Morgan Stanley'ye (MS) göre, yatırımcılar, diğer birçok teknolojiden farklı olarak, kendi kendini süren araçlarda ana akım benimsemeleri olarak “beklentileri geri çevirmeli”, birçok karmaşık ve gelişen engelleri aşmaya bağlı.
Barron's tarafından bildirilen bir araştırma notunda, MS analistleri Adam Jonas ve Brian Nowak, 2030 yılına kadar tüm sürüş millerinin sadece% 1'inin gerçekçi bir şekilde “tamamen özerk” bir şekilde seyahat edeceğini tahmin ediyorlar. Analistler, bu tahmin edilen seviyenin, Sektör tarafından 5. Seviye, borsaların şu an talep ettiklerinin çok altındadır ve beklentilerinde “bir ila yirmi yıl daha agresif olan” yatırımcılarla sık sık karşılaştıklarını da sözlerine ekledi.

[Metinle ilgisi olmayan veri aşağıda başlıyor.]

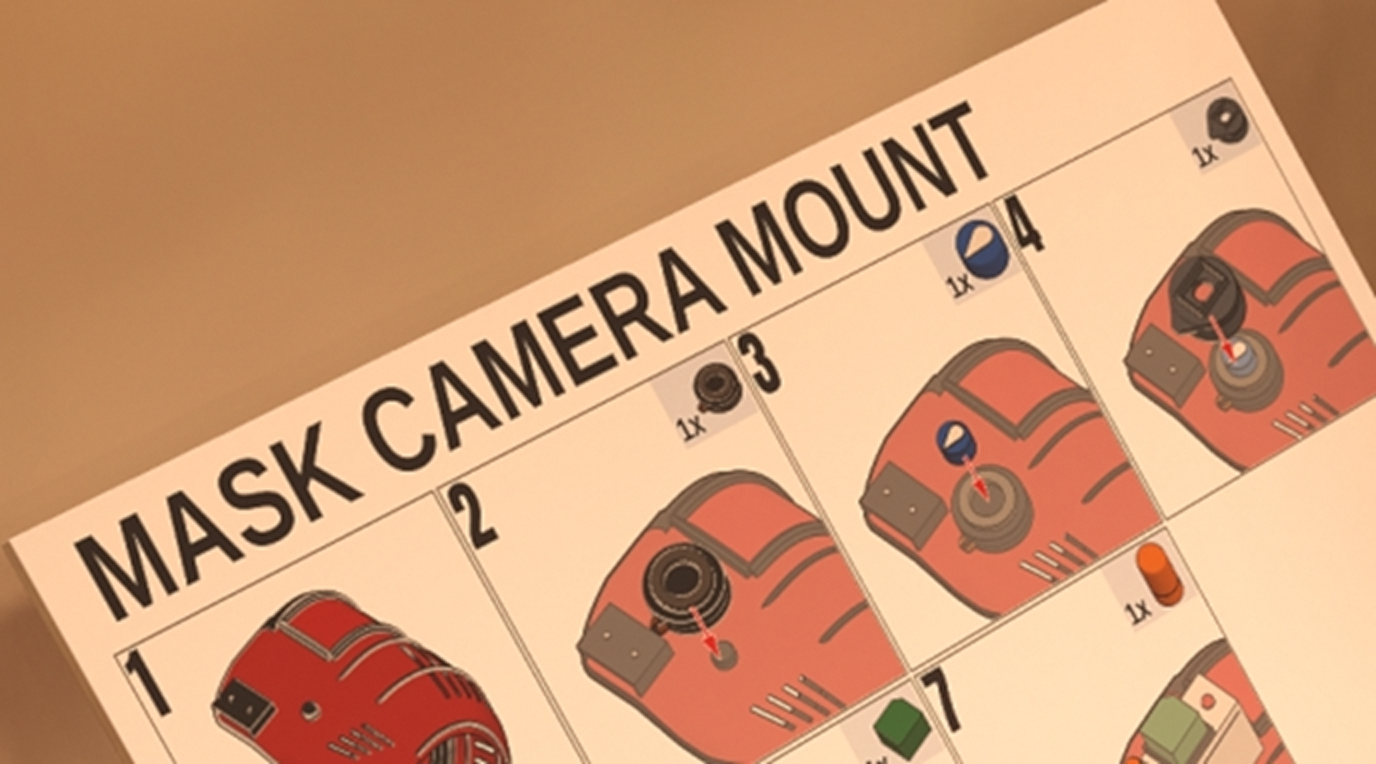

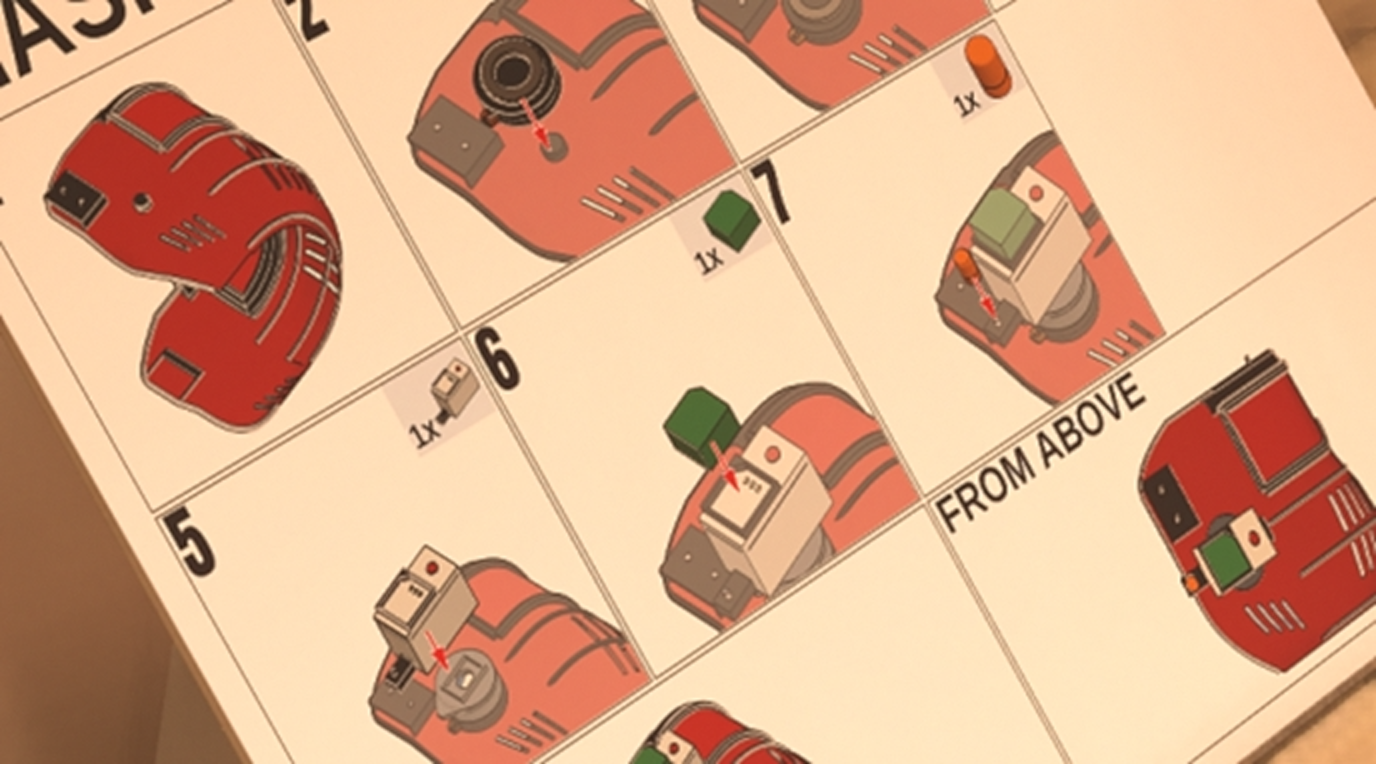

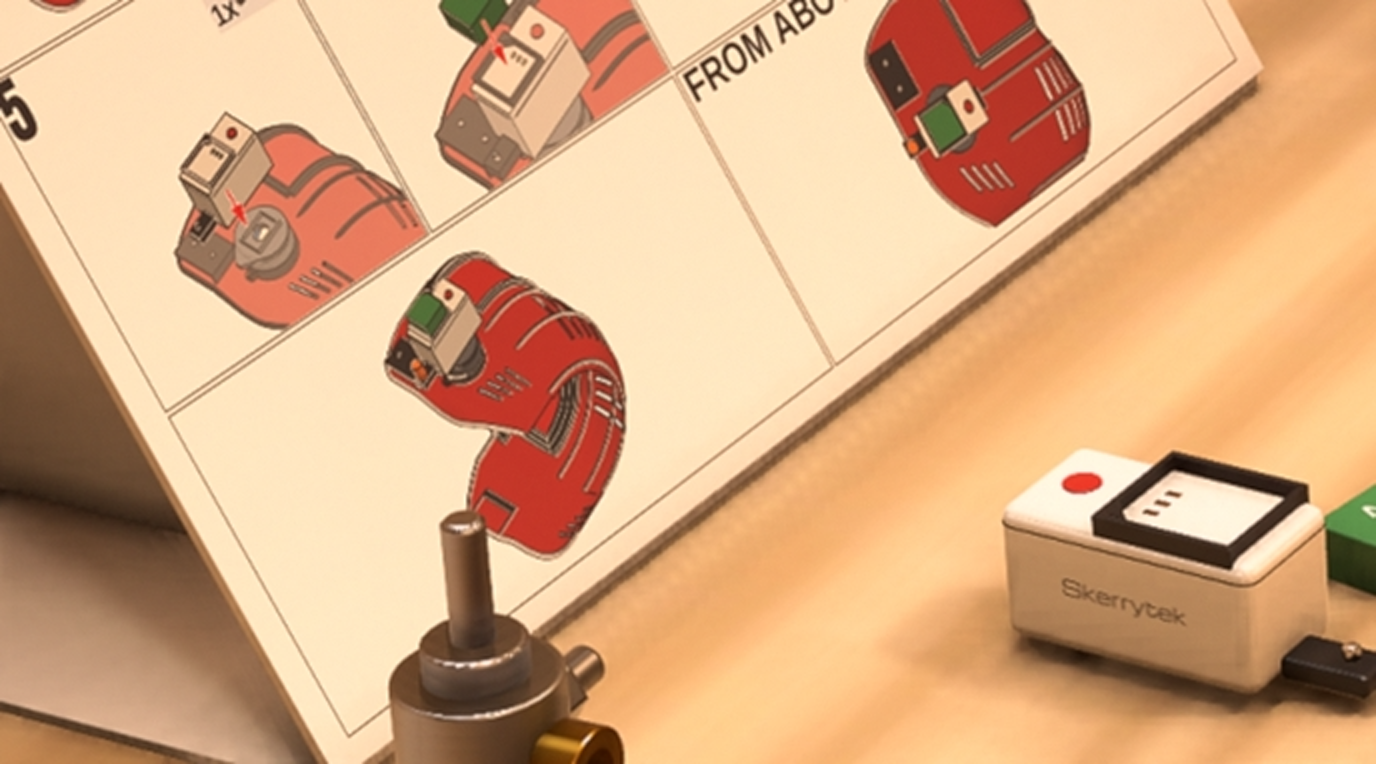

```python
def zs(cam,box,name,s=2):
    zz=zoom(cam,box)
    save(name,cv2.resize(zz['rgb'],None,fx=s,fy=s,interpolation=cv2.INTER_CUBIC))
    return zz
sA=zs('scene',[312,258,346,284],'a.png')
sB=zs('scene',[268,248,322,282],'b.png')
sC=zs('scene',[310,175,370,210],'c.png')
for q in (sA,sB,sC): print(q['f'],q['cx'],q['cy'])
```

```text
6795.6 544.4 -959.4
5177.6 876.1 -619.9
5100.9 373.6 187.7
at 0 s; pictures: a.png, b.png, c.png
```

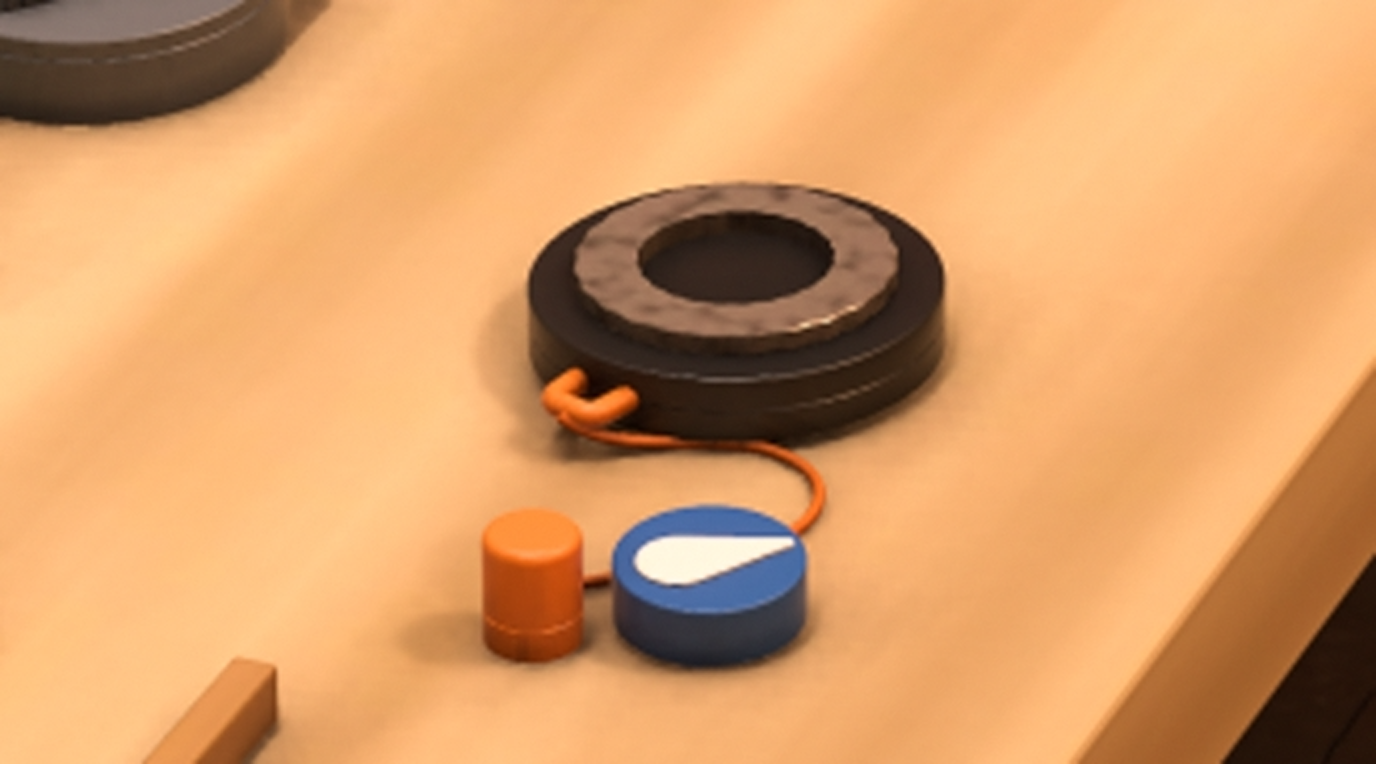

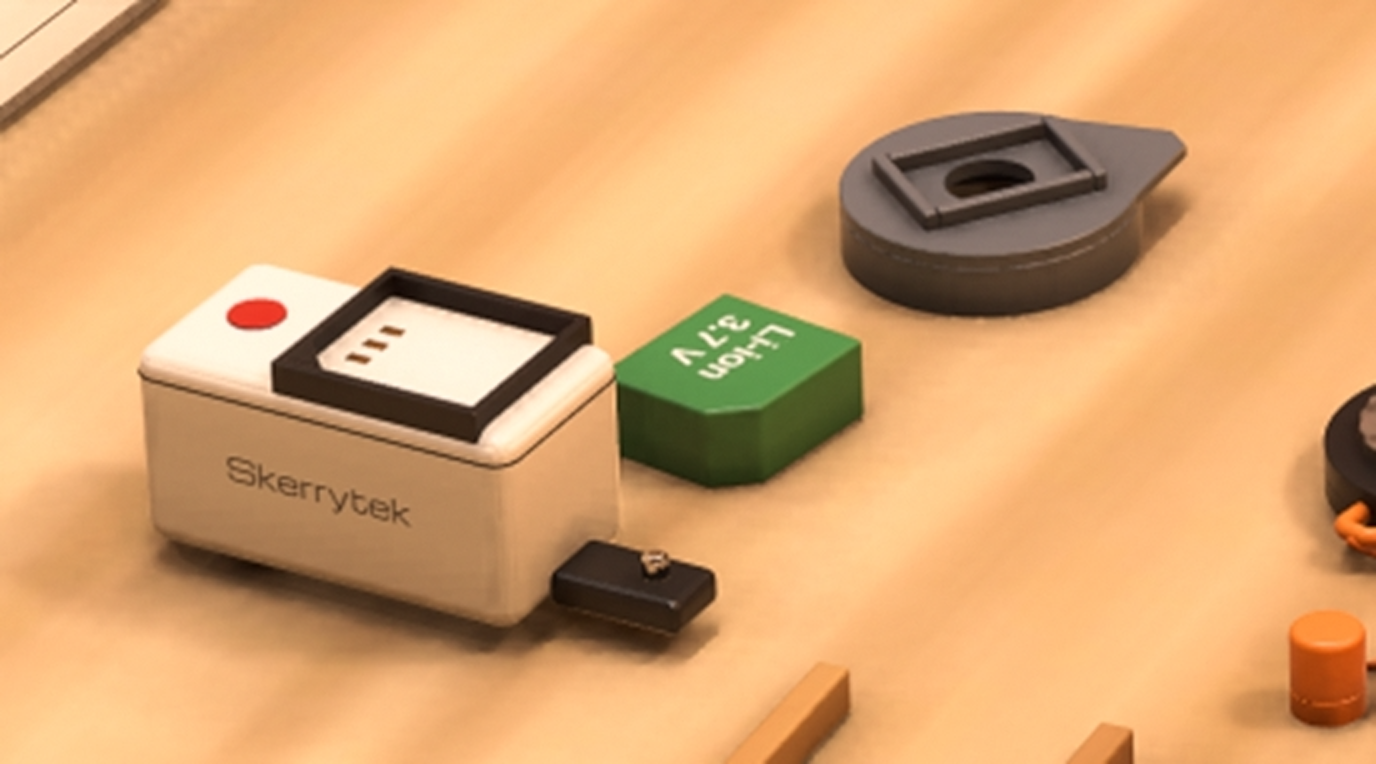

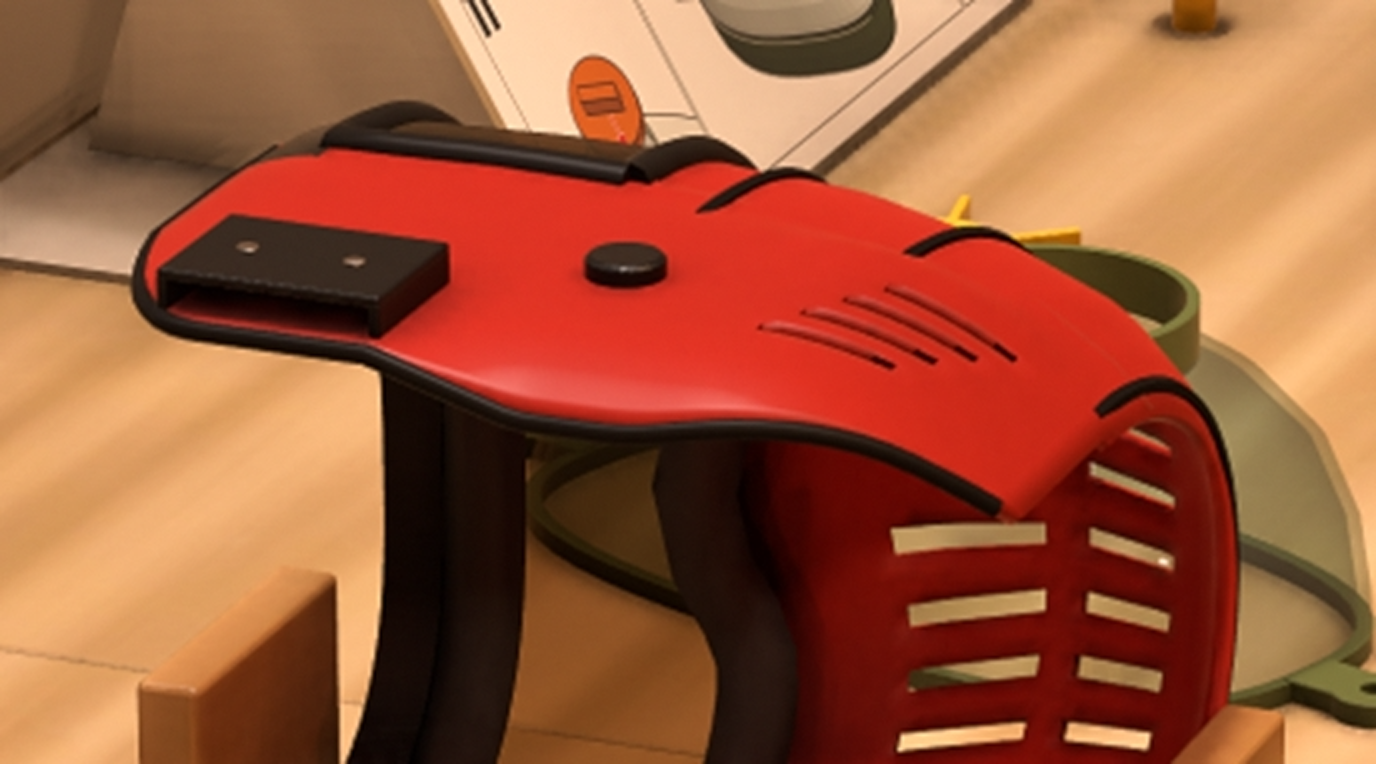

Jonas ve Nowak, bu yatırımcıların genellikle otonom sürüş teknolojisini çevreleyen yasal ve etik kaygıları dikkate almadığını, bu hafta başlarında haberlerin vurguladığı zorlukların kendi kendini süren bir Uber arabası tarafından öldürüldüğünü söyledi. Analistler, Pazartesi günkü olayda, otonom araçların (AV) başka bir teknoloji gibi olmadığını ve akıllı telefonun benimsenmesi ile karşılaştırılamayacağını hatırlatmalı.
Jonas ve Nowak, yatırımcılara “2030 yılına kadar dünya çapında seyahat edilen millerin% 1 Seviye 5 özerk penetrasyonunun çok güçlü bir sayı olacağına inanıyoruz” dedi. “Bu pozisyonu, sorunun zorluklarına (sürüş senaryolarının% 1'ini veya son% 0.001'ini geçen), test edilmemiş yasal emsallere ve düzenleyici ve sosyal güçlerin süreç üzerinde bir miktar etki yapma potansiyeline izin vermek için alıyoruz. Yollarımızdaki can kaybına ve ciddi yaralanmaya yönelik aciliyete rağmen (ABD'de> 100 ölüm / gün ve WHO'ya göre küresel olarak günde 3.500 ölüm ve ölüm), AV evlat edinme ve akıllı telefon edinme oranları arasındaki karşılaştırmaların uygun."
Karmaşık Engellerle Karşı Karşıya
Analistler, tamamen işlevsel oldukları anda piyasaya sürülebilen diğer teknolojilerin aksine, analistler AV'lerin çok daha karmaşık engellerle karşı karşıya olduklarını belirtti. AV'lerin benimsenmesini yavaşlatmakla tehdit eden yasal ve etik zorlukların, kendi kendine giden otomobil üreticilerinin üstesinden gelmesi neredeyse imkansız.
“Ahlakı modelleyemeyeceğinize inanıyoruz” dedi. “Yatırımcılara ve şirket yönetimine sık sık, tamamen özerk araçları çevreleyen ahlaki, etik, yasal ve düzenleyici çerçevelerde çalışma varsayımı olup olmadığını soruyoruz. Şimdiye kadar aldığımız en yaygın cevap şu satırlarda: “Açıkça değil. Zaman içinde kendini halledeceğini varsayıyoruz. ”Etik ve ahlak konularını modellemenin mümkün olmadığını biliyoruz. Sadece bu boşluğun pazarın benimsenmesi denkleminde eksik olan önemli bir parçayı temsil ettiğini belirtiyoruz. ”
Jonas ve Nowak ayrıca AV'lerin diğer teknolojik atılımlardan farklı olduğu konusunda onları uyardı, çünkü bunları test etmek için genel halktan onay almak daha zor.
“İleri bir kanser veya diyabet ilacı için tıbbi bir araştırmaya katılan bireyler genellikle ciddi yan etki veya ölüm riskini kabul etmeye istekli olur ve bu araştırmaya katılmaya açıkça izin vermişlerdir; ancak, kaldırımda yürüyen farkında olmayan bir yaya aynı şekilde özerk bir duruşmaya katılmayı tercih etmiyor ”diye yazdı.
Navigant Research'e göre, otomatik sürüş sistemleri geliştiren şirketler arasındaki liderler General Motors (GM), Alfabe (GOOG) Waymo, Daimler AG (DDAIF) ve Bosch ortaklığı, Ford Motor Company (F) ve Volkswagen Grubu (VLKAY). Tesla Motors (TSLA) 19. sırada yer aldı.